Quando ele finalmente terminou, me deu um soco. Mas ok, foi merecido.

Afinal, suponho que não tenha sido muito legal da minha parte começar a rir.

- Ai, ai, não me bate droga!

- Então não ri, cacete!- ele ficara vermelho, acho que de raiva.

Provavelmente, de raiva.

- Desculpa é só que você está tão diferente- consegui segurar seus pulsos, ele apenas me olhava irritado- como consegue falar tanto sem nem parar pra respirar? E você GRITOU comigo!

- É ISSO que você tem a me dizer? Por favor, sai da minha casa, vai.

- Não, não, desculpa, desculpa. Desculpa. Por tudo.

Não lhe soltei os pulsos, mas não havia percebido. Eu só era realmente ruim com situações assim. Ele esperava, batendo o pé direito impaciente.

- Me desculpe, Lucas. Eu devia ter ficado ao seu lado. Mas naquela época...Eu era um idiota- ouvi um ''ainda é'' resmungado- Quando eu vi tudo o que estava acontecendo... Eu fiquei com medo. Eu achei que me afastar fosse melhor. Eu resolvi que não ia mais me envolver... Só fui perceber o quanto aquilo tinha sido errado quando você não voltou pra escola. Desculpe.

Ele apenas bufou, soltando-se, irritado.

Fiquei ali no sofá mesmo.

- Que seja. Vai embora.

Olhei para ele, em pé ali. Realmente. Não havia mais nada a ser dito.

- Posso só fazer uma pergunta?

Ele me dirigiu um olhar, um tanto apreensivo. Por um instante, pareceu aquele mesmo Lucas assustado e divertidamente tímido de uns tempos atrás. Não.
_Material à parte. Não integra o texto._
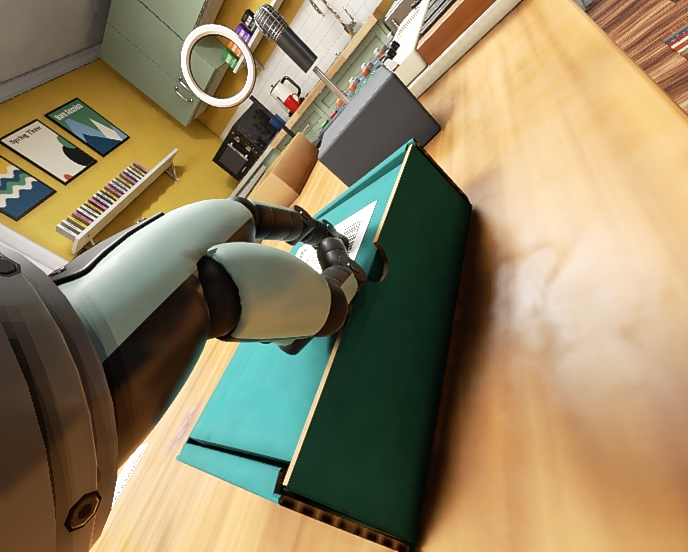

Aquele não era o momento certo.

Resolvi esperar a resposta, sacando outra dúvida igualmente urgente.

- Qual é a desse cabelo?

Bufou, contrariado, abrindo a porta pra mim e só faltando pegar um cabo de vassoura pra me escorraçar, e fazendo questão de girar a chave furiosamente, o som de tranca sendo ouvido em todo o andar.

Desci os quatro lances de escada enquanto avisava a Jéssica que ele estava bem.  Me deitei sobre o volante assim que entrei no carro.
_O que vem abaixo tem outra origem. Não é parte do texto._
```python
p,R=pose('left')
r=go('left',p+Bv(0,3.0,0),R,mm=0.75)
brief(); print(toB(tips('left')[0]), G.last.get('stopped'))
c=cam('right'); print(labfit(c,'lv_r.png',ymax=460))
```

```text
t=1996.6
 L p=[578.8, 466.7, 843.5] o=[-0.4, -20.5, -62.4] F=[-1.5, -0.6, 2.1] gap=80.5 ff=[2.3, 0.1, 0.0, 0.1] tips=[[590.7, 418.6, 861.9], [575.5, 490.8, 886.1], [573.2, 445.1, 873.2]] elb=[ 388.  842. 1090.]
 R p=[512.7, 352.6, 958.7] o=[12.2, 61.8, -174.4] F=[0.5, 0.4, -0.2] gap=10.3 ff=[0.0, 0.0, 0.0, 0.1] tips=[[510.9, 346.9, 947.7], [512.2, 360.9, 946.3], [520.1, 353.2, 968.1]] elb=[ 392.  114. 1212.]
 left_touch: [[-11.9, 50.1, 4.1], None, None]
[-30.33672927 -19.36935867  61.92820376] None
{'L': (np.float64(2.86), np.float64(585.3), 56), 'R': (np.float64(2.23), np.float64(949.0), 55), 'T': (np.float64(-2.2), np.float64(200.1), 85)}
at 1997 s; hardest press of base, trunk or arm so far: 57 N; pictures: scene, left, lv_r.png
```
Dizem que Brasília é um ovo. E, cara, isso é realmente verdade.

Pensei na pergunta que quase fiz. Eu queria resposta. Mas não sabia se tinha direito de pedi-la.

Dei partida no carro, o ronco do motor ganhando vida, a vibração suave do veículo... Aquilo me reconfortou um pouco.

Não era como se tivesse acabado.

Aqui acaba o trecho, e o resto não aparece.